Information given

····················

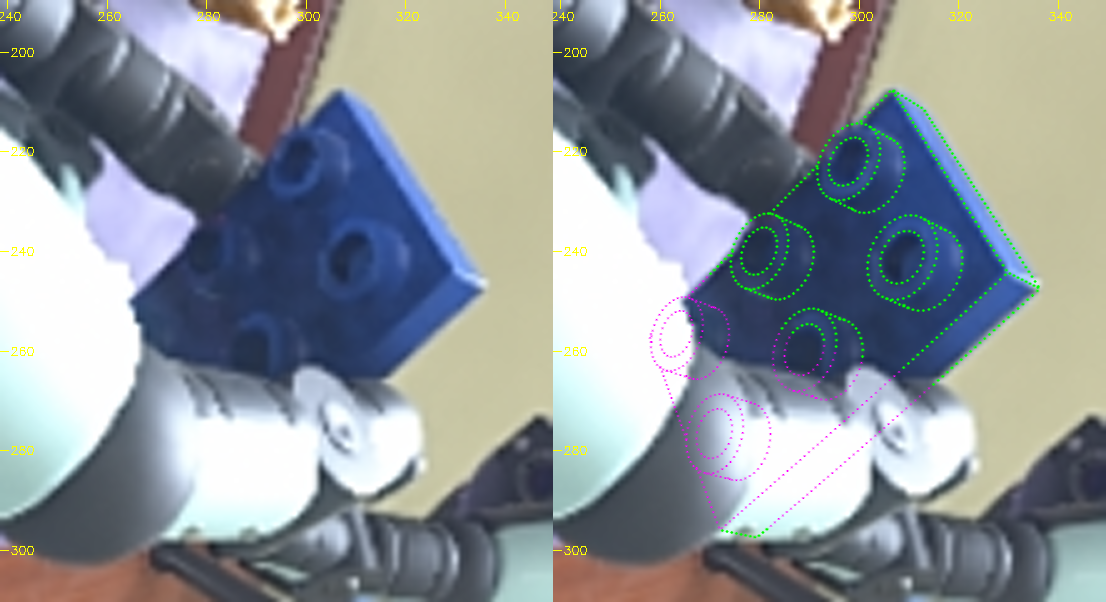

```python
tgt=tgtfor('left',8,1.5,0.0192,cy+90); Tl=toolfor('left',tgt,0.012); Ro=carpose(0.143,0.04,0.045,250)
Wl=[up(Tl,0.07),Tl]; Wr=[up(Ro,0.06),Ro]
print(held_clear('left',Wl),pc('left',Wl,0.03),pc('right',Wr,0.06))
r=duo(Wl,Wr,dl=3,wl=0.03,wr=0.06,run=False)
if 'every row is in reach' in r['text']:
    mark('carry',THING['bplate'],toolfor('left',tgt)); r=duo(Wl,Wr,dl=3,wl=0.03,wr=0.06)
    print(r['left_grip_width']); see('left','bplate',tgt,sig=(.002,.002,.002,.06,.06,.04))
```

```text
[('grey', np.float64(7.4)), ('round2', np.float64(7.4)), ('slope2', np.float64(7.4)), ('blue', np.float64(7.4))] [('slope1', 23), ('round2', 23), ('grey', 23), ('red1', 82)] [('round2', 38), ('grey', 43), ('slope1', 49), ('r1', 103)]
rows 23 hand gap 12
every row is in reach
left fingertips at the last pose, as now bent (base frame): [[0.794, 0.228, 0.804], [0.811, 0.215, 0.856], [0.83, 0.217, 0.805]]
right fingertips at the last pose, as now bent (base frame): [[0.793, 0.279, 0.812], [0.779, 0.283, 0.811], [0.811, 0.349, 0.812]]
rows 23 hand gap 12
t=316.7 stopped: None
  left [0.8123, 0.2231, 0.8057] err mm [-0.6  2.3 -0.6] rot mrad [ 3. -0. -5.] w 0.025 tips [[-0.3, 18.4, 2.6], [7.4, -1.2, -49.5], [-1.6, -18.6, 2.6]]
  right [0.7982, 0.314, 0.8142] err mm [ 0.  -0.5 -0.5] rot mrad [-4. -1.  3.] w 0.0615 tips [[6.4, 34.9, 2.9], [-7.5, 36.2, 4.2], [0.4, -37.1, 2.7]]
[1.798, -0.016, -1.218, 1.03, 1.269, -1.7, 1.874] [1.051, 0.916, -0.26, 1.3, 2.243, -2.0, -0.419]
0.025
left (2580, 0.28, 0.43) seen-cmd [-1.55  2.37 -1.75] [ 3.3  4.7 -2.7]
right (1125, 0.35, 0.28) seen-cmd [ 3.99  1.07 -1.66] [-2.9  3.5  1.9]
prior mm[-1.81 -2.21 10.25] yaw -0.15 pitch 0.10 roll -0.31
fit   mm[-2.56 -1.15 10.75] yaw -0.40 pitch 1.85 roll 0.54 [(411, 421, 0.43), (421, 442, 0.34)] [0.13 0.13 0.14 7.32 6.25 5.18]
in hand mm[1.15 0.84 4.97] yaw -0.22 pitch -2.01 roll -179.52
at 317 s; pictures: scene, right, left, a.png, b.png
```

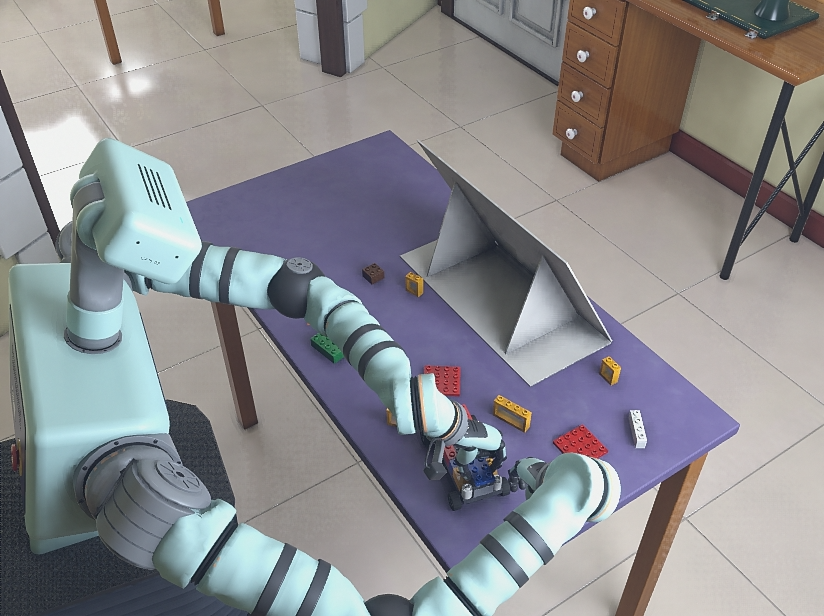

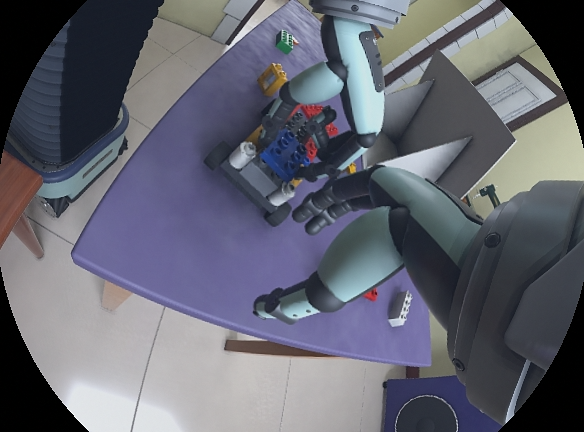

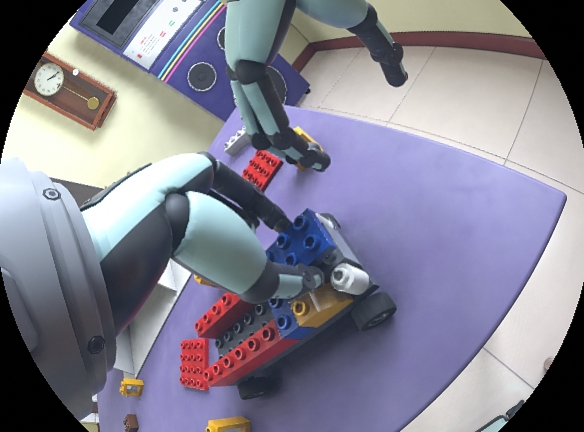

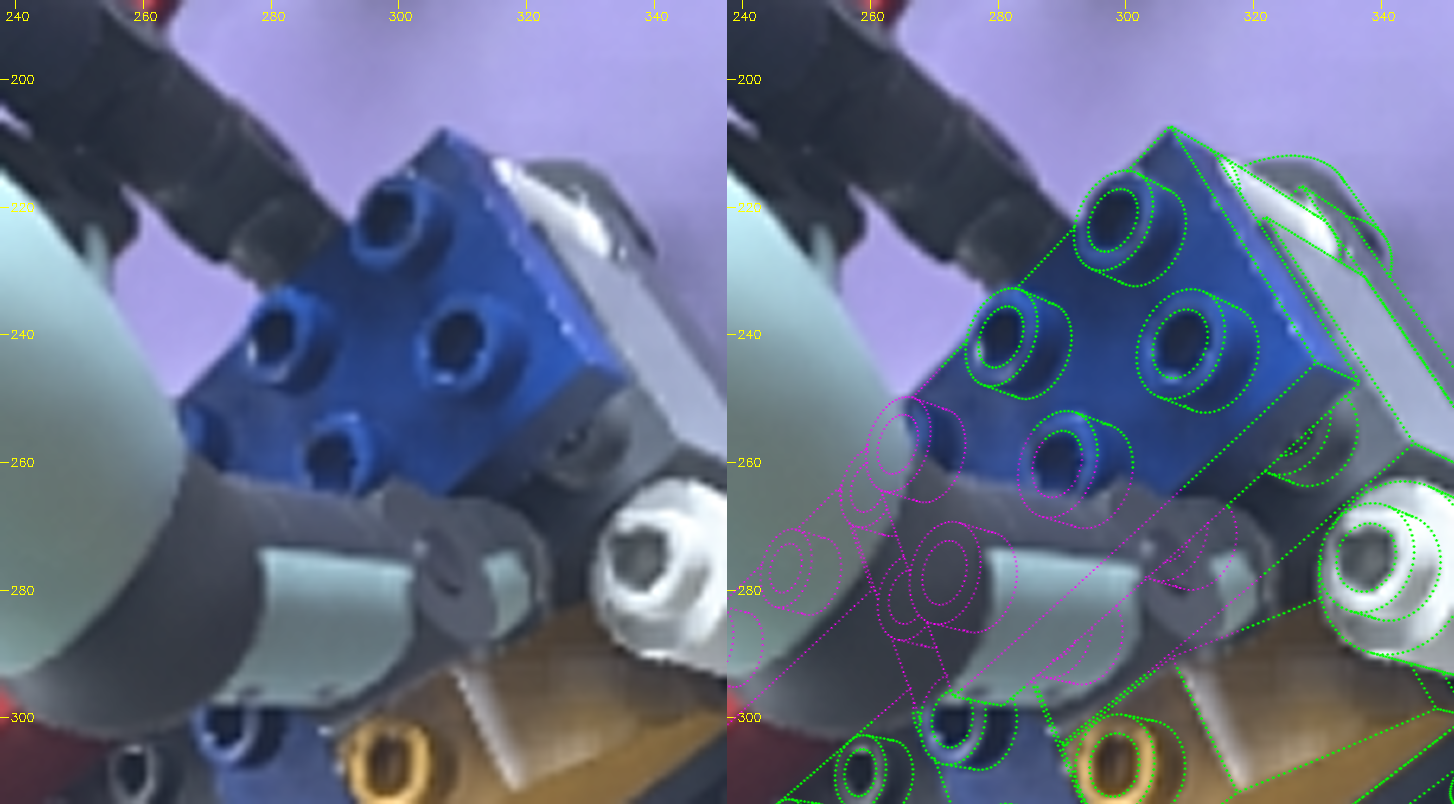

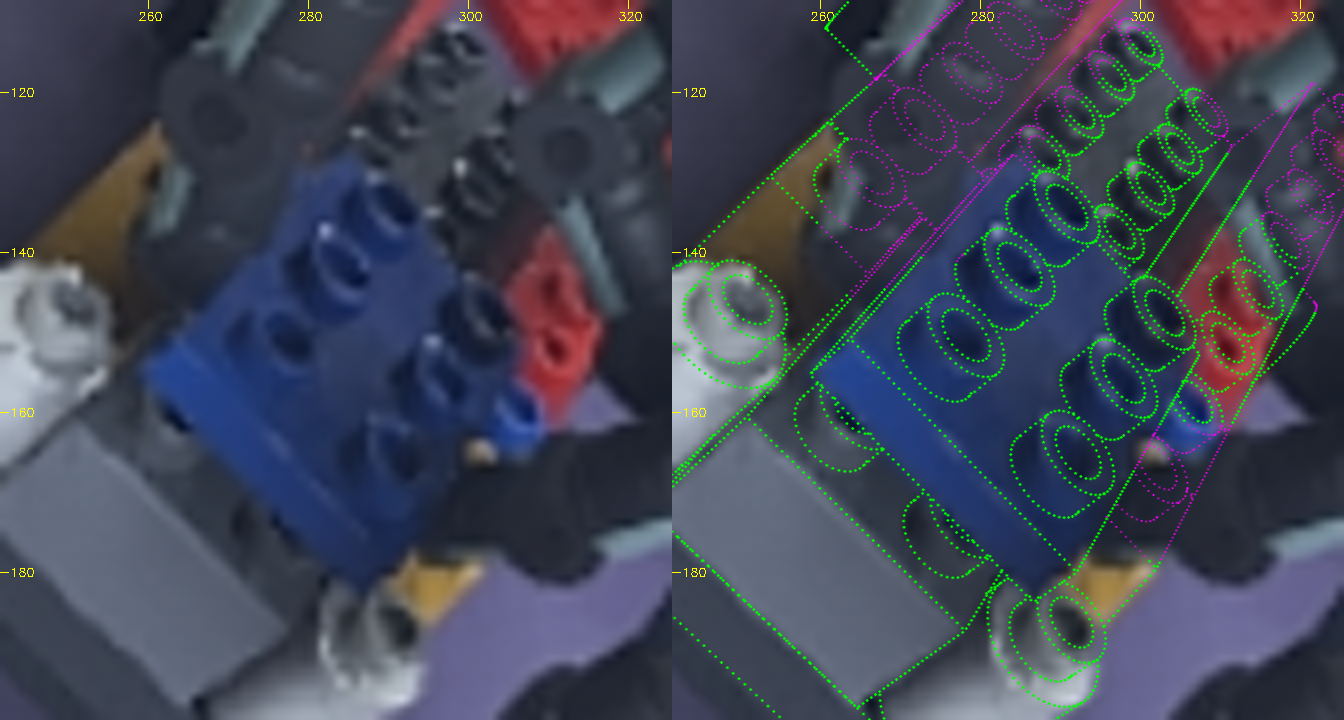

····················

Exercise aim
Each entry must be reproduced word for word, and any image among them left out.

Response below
```python
tgt=tgtfor('left',8,1.5,0.0192,cy+90); Tl=toolfor('left',tgt,0.012); Ro=carpose(0.143,0.04,0.045,250)
Wl=[up(Tl,0.07),Tl]; Wr=[up(Ro,0.06),Ro]
print(held_clear('left',Wl),pc('left',Wl,0.03),pc('right',Wr,0.06))
r=duo(Wl,Wr,dl=3,wl=0.03,wr=0.06,run=False)
if 'every row is in reach' in r['text']:
    mark('carry',THING['bplate'],toolfor('left',tgt)); r=duo(Wl,Wr,dl=3,wl=0.03,wr=0.06)
    print(r['left_grip_width']); see('left','bplate',tgt,sig=(.002,.002,.002,.06,.06,.04))
```

```text
[('grey', np.float64(7.4)), ('round2', np.float64(7.4)), ('slope2', np.float64(7.4)), ('blue', np.float64(7.4))] [('slope1', 23), ('round2', 23), ('grey', 23), ('red1', 82)] [('round2', 38), ('grey', 43), ('slope1', 49), ('r1', 103)]
rows 23 hand gap 12
every row is in reach
left fingertips at the last pose, as now bent (base frame): [[0.794, 0.228, 0.804], [0.811, 0.215, 0.856], [0.83, 0.217, 0.805]]
right fingertips at the last pose, as now bent (base frame): [[0.793, 0.279, 0.812], [0.779, 0.283, 0.811], [0.811, 0.349, 0.812]]
rows 23 hand gap 12
t=316.7 stopped: None
  left [0.8123, 0.2231, 0.8057] err mm [-0.6  2.3 -0.6] rot mrad [ 3. -0. -5.] w 0.025 tips [[-0.3, 18.4, 2.6], [7.4, -1.2, -49.5], [-1.6, -18.6, 2.6]]
  right [0.7982, 0.314, 0.8142] err mm [ 0.  -0.5 -0.5] rot mrad [-4. -1.  3.] w 0.0615 tips [[6.4, 34.9, 2.9], [-7.5, 36.2, 4.2], [0.4, -37.1, 2.7]]
[1.798, -0.016, -1.218, 1.03, 1.269, -1.7, 1.874] [1.051, 0.916, -0.26, 1.3, 2.243, -2.0, -0.419]
0.025
left (2580, 0.28, 0.43) seen-cmd [-1.55  2.37 -1.75] [ 3.3  4.7 -2.7]
right (1125, 0.35, 0.28) seen-cmd [ 3.99  1.07 -1.66] [-2.9  3.5  1.9]
prior mm[-1.81 -2.21 10.25] yaw -0.15 pitch 0.10 roll -0.31
fit   mm[-2.56 -1.15 10.75] yaw -0.40 pitch 1.85 roll 0.54 [(411, 421, 0.43), (421, 442, 0.34)] [0.13 0.13 0.14 7.32 6.25 5.18]
in hand mm[1.15 0.84 4.97] yaw -0.22 pitch -2.01 roll -179.52
at 317 s; pictures: scene, right, left, a.png, b.png
```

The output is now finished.